19 Junio 2022

Los desafíos de Gustavo Petro en temas de paz

Los retos del presidente electo en temas de paz.

Crédito: Yamith Mariño

Con la llegada del líder de la izquierda a la Casa de Nariño, empezará una estrategia distinta en temas de paz. Las cifras de violencia que tendrá que enfrentar serán uno de los mayores retos de su gobierno.

Por: Sylvia Charry

El presidente electo Gustavo Petro tiene un enorme desafío en temas de paz. En las regiones la violencia no da tregua. Según Indepaz, en lo corrido del año han sido asesinados 87 líderes sociales o defensores de derechos humanos, y 21 excombatientes de las Farc. También han ocurrido 44 masacres. Las cifras de seguridad ciudadana no son mejores. Según Medicina Legal, en los primeros tres meses del año se registraron 6.336 muertes violentas, 848 más de las que se registraron en  2021.


En su agenda, la paz deberá ser prioridad. Tiene en sus manos el seguimiento a la implementación del Acuerdo de Paz, firmado en 2016 entre el gobierno de Juan Manuel Santos y las Farc; la continuación del diálogo y negociación con el ELN; el sometimiento de las organizaciones criminales; la sustitución de cultivos ilícitos y, sobre todo, el panorama de la violencia contra los firmantes de la paz, los defensores de derechos humanos y los líderes sociales.


 

“En nuestro gobierno recuperaremos el tiempo perdido, cesará la violencia contra los firmantes de la paz y con el concurso de toda la sociedad y la comunidad internacional haremos realidad lo pactado en toda su extensión”, dice el programa de gobierno de Petro.


Las promesas del plan de gobierno en temas de paz


El presidente electo reanudará los diálogos con el ELN. Incluso, en sus entrevistas, ha dicho que espera que sea diálogo político rápido en el que se incluirían a las disidencias de las Farc.


 

“Crearemos las condiciones para avanzar en un diálogo y negociación eficaz con el ELN en el marco de la generación de grandes consensos nacionales y apoyo de la comunidad internacional, que recoja las lecciones aprendidas del Acuerdo Final de Paz con las FARC”, dice en el plan de gobierno.

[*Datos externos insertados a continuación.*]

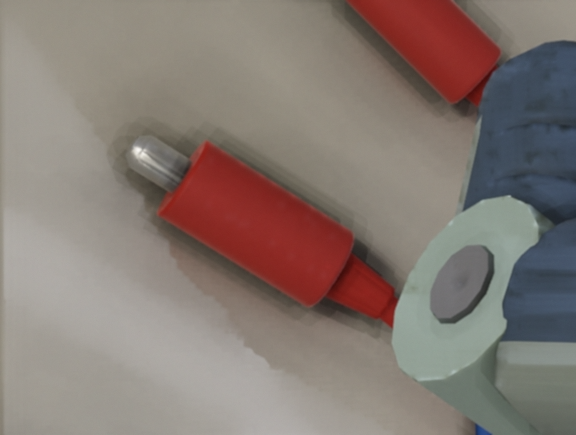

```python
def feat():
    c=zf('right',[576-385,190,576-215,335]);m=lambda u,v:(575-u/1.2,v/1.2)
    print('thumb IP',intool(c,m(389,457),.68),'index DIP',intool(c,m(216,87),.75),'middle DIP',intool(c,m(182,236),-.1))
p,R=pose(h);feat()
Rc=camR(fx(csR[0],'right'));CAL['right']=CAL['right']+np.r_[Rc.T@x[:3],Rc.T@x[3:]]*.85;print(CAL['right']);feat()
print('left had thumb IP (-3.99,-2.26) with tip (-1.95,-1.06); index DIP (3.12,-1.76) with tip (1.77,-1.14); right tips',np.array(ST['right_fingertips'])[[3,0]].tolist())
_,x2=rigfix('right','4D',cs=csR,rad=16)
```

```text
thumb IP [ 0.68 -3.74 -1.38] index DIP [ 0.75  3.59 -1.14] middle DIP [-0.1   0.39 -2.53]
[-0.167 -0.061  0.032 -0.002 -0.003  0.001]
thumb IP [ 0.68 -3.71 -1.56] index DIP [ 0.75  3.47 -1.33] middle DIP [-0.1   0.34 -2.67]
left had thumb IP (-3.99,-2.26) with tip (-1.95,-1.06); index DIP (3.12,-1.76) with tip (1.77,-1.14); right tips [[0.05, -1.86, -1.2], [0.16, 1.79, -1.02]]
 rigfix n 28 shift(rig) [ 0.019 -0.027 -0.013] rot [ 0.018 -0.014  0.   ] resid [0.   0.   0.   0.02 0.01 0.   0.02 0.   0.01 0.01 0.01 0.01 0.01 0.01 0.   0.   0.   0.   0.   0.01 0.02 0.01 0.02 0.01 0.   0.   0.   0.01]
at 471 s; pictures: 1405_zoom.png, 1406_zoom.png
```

En su programa, también se habla de sometimiento de organizaciones criminales o “grupos multicrimen”.
 

“Con el fin de desmantelar de manera pacífica y eficaz los grupos multicrimen, sucesores del paramilitarismo y articulados en su mayoría al narcotráfico, se identificarán y combatirán los grandes capitales, las estructuras de los verdaderos traficantes de la droga, financiadores, procesadores y exportadores, así como su vinculación con el aparato del Estado. Con ellos se abrirán espacios de negociación judicial y sometimiento colectivo a la justicia sobre la base del desmonte de sus actividades, la obtención de verdad y la disposición de los recursos de sus actividades ilegales para la ejecución transparente de políticas públicas para la reparación y la garantía de derechos de toda la población. Se reactivará la Comisión Nacional de Garantías de Seguridad”, se lee en el plan.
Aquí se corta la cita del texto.